Question 6 — Finding the Angles in Triangle XYZ
In right triangle XYZ, the right angle is at Y, with YZ = x and the hypotenuse XZ = 2x. Here the side lengths are given instead of an angle, so the strategy is reversed: build a ratio from the known sides, then match it against the standard-angle table to identify the angle itself.
Question 7 — Is sin(A + B) Equal to sin A + sin B?
This is a conceptual trap question. It is tempting to assume trigonometric ratios distribute over addition the way ordinary multiplication does, but this question proves that assumption false using A = 60° and B = 30°.
Correct Approach
Expand using the compound angle formula:
sin(A+B) = sinA cosB + cosA sinB
Common Mistake
Wrongly "distributing" sin over the sum:
sin(A+B) ≠ sinA + sinB
Common Mistakes to Avoid
- Treating trig functions as linear: sin(A+B), cos(A+B), and tan(A+B) can never be split into separate terms like sinA + sinB — always use the correct compound angle formula.
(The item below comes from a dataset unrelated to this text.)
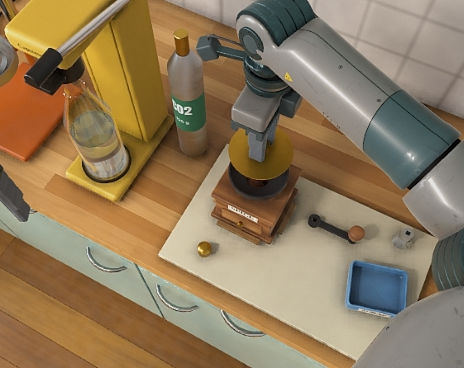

- Forgetting undefined values: tan 90°, cot 0°, cosec 0°, and sec 90° are undefined, not zero or infinity written as a number — write "not defined" in exam answers.
- Mixing up sin and cos rows: Since the sin and cos rows are mirror images of each other (0,1/2,1/√2,√3/2,1 vs. 1,√3/2,1/√2,1/2,0), it is easy to swap them by mistake under exam pressure.
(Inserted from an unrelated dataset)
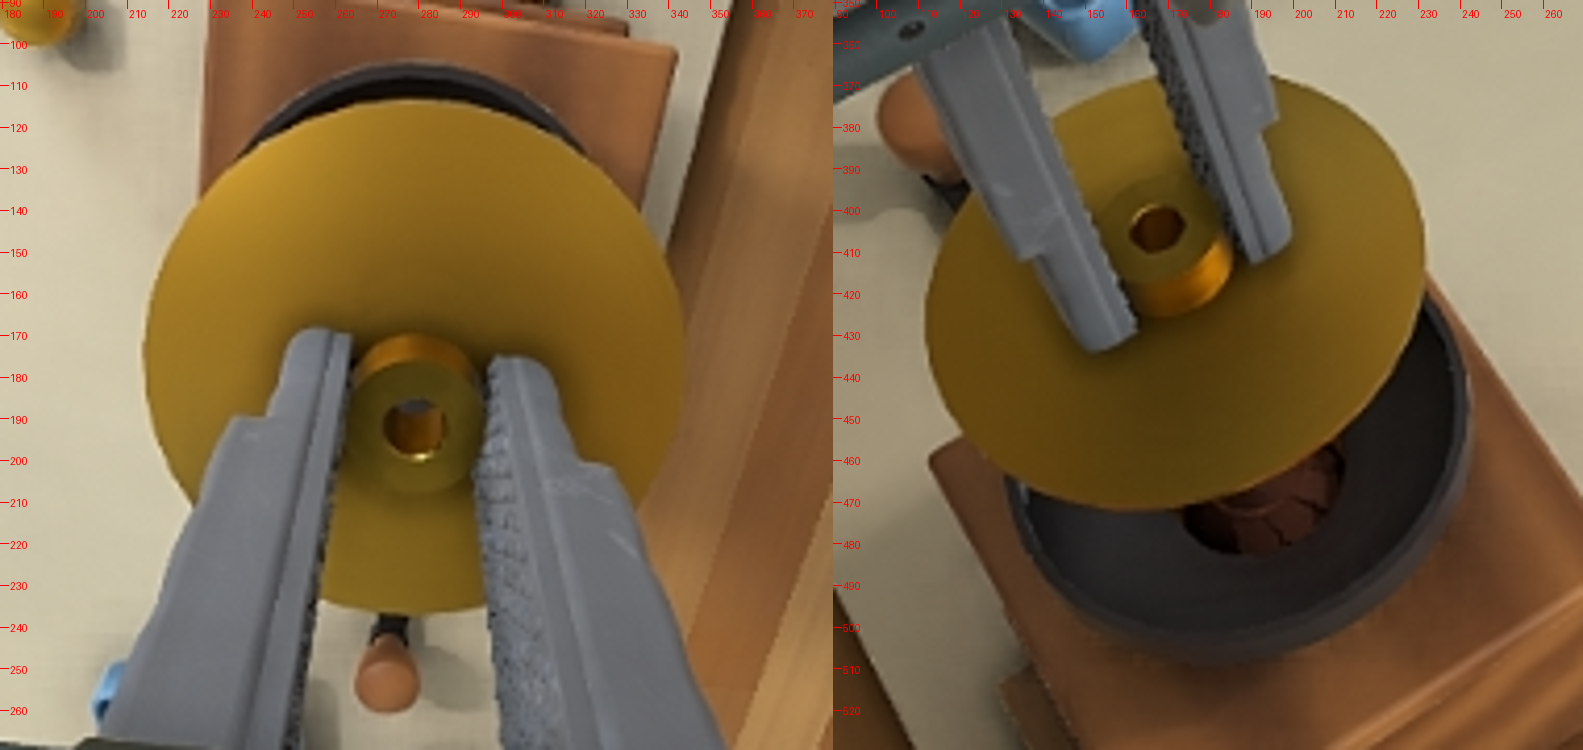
- Not rationalising final answers: Expressions like 2/√2 should always be simplified to √2 by rationalising the denominator before writing the final answer.
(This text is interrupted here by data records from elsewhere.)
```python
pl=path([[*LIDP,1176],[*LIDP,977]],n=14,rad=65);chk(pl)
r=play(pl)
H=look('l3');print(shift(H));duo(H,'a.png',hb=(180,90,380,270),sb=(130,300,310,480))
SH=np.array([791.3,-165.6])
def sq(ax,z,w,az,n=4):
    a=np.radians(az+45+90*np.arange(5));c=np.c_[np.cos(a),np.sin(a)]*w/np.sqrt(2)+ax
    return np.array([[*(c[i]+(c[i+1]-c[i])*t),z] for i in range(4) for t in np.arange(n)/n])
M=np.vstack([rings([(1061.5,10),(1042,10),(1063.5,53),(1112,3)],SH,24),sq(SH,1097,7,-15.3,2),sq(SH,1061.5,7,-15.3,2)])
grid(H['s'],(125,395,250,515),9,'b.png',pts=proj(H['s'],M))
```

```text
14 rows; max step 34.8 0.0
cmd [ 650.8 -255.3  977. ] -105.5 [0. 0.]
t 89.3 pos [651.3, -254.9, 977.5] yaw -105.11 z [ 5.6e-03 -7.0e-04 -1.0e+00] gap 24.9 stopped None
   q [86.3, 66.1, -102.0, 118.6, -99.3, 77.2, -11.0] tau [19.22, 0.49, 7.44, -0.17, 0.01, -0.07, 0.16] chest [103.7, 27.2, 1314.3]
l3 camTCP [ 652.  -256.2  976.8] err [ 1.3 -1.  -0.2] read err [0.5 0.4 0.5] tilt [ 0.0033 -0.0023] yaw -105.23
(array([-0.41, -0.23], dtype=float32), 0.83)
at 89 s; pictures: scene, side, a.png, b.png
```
- Squaring errors with surds: When squaring a value like √3/2, remember (√3/2)² = 3/4, not 3/2 — a very common silly mistake in Question 1, parts (iv) and (v).
- Skipping the angle-sum check: In triangle problems like Question 6, always verify that the three angles found actually add up to 180° before finalising the answer.
Quick Reference — All Answers at a Glance
| Question | Topic | Key Result |
|---|---|---|
| Q1(i) | sin 45° + cos 45° | √2 |
| Q1(ii) | cos45° ÷ (sec30° + cosec60°) | √3 / 4√2 |
| Q1(iii) | Mixed ratio fraction | 1 |
| Q1(iv) | 2tan²45° + cos²30° − sin²60° | 2 |
| Q1(v) | (sec²60°−tan²60°) ÷ (sin²30°+cos²30°) | 1 |
| Q2(i) | 2tan30° ÷ (1+tan²45°) | (c) tan 30° |
| Q2(ii) | (1−tan²45°) ÷ (1+tan²45°) | (d) 0 |
| Q2(iii) | 2tan30° ÷ (1−tan²30°) | (c) tan 60° |
| Q3 | sin60°cos30° + sin30°cos60° | = sin 90° = 1 |
| Q4 | cos(60°+30°) identity check | Confirmed true |
| Q5 | △PQR sides | QR=6√3 cm, PR=12 cm |
| Q6 | △XYZ angles | ∠X=30°, ∠Z=60° |
| Q7 | sin(A+B) vs sinA+sinB | Not equal |
What This Exercise Prepares You For
Exercise 11.2 is the computational backbone of the entire Trigonometry chapter. Once the standard-angle table and the compound angle ideas from Questions 3, 4, and 7 are solid, the next step is learning the fundamental trigonometric identities — sin²θ + cos²θ = 1, 1 + tan²θ = sec²θ, and 1 + cot²θ = cosec²θ — which several parts of Question 1 already hint at.
The right-triangle skills practised in Questions 5 and 6 connect directly to heights and distances problems later in the chapter, where the same ratios are used to find unknown heights using angles of elevation and depression. For revision of the underlying triangle properties, see Triangles and the angle-sum property used in Question 6.